Ces activités pourront être déplacées vers un autre territoire à partir du moment où des solutions alternatives ne sont pas proposées aux agents responsables de la déforestation.
Les peuples indigènes, notamment lors de la Conférence des Nations Unies sur le développement durable de Rio+20 en 2012, ont émis plusieurs documents critiques à propos du Programme REDD.
Ils dénoncent la marchandisation du vivant et des ressources naturelles, ainsi que la mise en place de contrats d’exploitation forestière à long terme, qui participent à la dégradation des territoires indigènes et menacent leur souveraineté.
Non seulement les projets REDD et leurs déclinaisons donnent une valeur arbitraire aux forêts, à partir de calculs peu fiables visant à déterminer le carbone qu’elles gardent captif, mais de plus ils permettent de cautionner la poursuite de l’exploitation des énergies fossiles. Les crédits carbones qu’ils émettent sont en effet utilisés pour compenser et non pas diminuer la pollution des entreprises qui les utilisent.
Contrairement au PPG7 qui a permis certaines avancées notables, les chiffres récents témoignent de l’incapacité du Programme REDD à lutter efficacement contre la déforestation. Depuis 2013, après huit années de diminution, le taux de déforestation est reparti à la hausse sur le territoire brésilien.
Dans ce contexte, la non ratification par le Brésil de l’accord contre la déforestation, signé par 32 pays à l’ONU en 2014, est alarmante et montre la nécessité de dialoguer avec ce pays, qui abrite la plus grande superficie de forêt tropicale au monde.
Les différentes négociations internationales sur le climat, qui avaient pour objectif la stabilisation des gaz à effet de serre, ont jusqu’alors échoué.
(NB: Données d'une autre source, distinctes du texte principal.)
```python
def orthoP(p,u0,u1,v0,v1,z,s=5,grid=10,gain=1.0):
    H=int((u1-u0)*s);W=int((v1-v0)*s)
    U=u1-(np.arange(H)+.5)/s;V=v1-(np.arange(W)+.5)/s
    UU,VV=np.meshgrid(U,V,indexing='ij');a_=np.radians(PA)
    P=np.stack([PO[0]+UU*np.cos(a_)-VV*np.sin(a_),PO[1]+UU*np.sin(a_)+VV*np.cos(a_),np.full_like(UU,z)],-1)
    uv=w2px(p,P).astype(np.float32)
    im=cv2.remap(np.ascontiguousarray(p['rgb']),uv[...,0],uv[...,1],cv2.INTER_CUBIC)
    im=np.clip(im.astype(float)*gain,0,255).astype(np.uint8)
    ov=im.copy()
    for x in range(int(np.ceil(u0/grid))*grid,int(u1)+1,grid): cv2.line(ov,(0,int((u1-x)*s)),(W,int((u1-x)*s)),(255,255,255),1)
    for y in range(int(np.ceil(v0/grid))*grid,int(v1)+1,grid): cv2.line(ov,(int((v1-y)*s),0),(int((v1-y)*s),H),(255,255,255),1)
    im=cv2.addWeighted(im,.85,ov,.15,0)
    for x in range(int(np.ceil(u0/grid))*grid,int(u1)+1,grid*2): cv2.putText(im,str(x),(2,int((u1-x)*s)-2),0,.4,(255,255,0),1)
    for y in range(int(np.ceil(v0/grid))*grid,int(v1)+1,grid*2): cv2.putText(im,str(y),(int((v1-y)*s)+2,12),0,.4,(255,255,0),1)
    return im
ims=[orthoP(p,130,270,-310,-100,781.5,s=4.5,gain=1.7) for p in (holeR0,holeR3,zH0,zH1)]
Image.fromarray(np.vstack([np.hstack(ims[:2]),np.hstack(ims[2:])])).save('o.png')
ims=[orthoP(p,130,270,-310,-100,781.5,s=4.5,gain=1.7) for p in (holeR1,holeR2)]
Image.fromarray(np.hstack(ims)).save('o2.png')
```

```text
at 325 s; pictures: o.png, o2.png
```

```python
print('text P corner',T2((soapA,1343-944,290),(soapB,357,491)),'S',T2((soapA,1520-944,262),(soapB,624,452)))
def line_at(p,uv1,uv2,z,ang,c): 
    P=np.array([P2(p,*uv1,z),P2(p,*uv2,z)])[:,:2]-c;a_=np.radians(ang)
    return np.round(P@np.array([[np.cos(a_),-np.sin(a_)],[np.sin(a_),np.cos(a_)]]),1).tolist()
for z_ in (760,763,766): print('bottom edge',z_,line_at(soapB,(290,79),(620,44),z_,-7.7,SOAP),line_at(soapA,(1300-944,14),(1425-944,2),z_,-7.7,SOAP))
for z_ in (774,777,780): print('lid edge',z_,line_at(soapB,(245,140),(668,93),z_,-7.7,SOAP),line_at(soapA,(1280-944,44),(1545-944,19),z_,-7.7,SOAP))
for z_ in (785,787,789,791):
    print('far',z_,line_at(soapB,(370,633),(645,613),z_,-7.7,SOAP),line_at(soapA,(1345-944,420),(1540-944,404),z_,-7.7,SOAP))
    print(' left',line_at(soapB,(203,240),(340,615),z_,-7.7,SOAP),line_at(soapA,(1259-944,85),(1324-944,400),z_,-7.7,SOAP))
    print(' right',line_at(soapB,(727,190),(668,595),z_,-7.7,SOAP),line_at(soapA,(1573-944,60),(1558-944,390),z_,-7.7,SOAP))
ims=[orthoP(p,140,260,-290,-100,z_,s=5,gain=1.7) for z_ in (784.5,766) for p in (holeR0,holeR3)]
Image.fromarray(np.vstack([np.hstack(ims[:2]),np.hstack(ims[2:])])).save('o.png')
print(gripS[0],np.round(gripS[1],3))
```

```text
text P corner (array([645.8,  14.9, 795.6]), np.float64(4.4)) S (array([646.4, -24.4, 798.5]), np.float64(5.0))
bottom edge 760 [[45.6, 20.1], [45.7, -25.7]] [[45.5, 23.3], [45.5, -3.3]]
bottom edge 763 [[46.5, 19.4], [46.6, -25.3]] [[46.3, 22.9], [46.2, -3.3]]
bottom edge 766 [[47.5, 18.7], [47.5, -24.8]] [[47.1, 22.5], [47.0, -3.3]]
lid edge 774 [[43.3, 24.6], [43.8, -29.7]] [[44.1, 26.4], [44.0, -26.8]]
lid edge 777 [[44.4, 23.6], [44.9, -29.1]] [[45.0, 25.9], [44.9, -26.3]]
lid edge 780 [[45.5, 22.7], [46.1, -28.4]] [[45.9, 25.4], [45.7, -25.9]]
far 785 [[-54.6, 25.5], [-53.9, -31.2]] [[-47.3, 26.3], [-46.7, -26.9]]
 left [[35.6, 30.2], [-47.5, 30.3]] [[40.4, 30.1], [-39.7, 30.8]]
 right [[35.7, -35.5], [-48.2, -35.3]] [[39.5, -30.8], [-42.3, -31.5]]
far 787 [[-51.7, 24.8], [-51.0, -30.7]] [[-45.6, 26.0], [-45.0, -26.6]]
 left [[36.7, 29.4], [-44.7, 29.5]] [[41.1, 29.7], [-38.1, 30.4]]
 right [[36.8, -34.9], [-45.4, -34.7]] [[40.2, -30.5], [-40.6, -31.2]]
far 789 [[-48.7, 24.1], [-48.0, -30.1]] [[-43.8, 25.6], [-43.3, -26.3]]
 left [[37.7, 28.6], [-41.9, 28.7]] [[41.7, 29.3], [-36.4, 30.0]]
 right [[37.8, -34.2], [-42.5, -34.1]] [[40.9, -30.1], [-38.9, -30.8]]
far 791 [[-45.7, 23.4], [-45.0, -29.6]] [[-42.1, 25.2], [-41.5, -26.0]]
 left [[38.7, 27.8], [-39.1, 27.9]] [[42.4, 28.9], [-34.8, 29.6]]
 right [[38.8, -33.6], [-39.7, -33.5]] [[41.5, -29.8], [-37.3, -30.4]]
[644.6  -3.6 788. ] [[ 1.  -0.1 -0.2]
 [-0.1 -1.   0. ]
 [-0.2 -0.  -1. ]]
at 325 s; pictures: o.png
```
Selon les observateurs scientifiques et les ONG, l’accord établi lors de la COP21 à Paris, même mis en application par les plus grands pays émetteurs de CO2 au monde (États-Unis, Chine, Inde, Union Européenne), reste insuffisant.
Les projections actuelles parlent en effet d’un réchauffement entre 2,5 et 3 °C, alors que l’objectif de l’accord est de limiter celui-ci à 2 °C.
En juin 2014, des partenaires internationaux de l’Instituto Raoni, sous l’égide de l’ONG Planète Amazone, ont organisé pour les Caciques Raoni et Megaron des rencontres au plus haut niveau en Europe afin qu’ils puissent exposer aux décideurs européens le projet de créer une Alliance inédite de Chefs autochtones traditionnels et de défenseurs de l’environnement à l’horizon de la COP21.
Les deux leaders indigènes du peuple Kayapo ont à cette occasion été salués dans l’hémicycle de l’Assemblée nationale française par le président Claude Bartolone, honneur réservé aux chefs d’État.
De nombreuses personnalités telles que SAS le Prince de Monaco, SAS le Prince de Galles, SAS le Roi de Norvège ou encore l’ancien Premier ministre Michel Rocard ont également accepté d’ouvrir un dialogue dans le cadre de cette campagne sobrement intitulée «S.O.S. Amazônia Tour».
Ces rencontres leur ont permis de poser les fondements d’un plan d’action pour la protection de la planète, la défense de la forêt, de leurs terres et de leurs cultures ancestrales, qui permettra également d’amorcer des projets d’envergure internationale favorisant les alternatives soutenables de développement.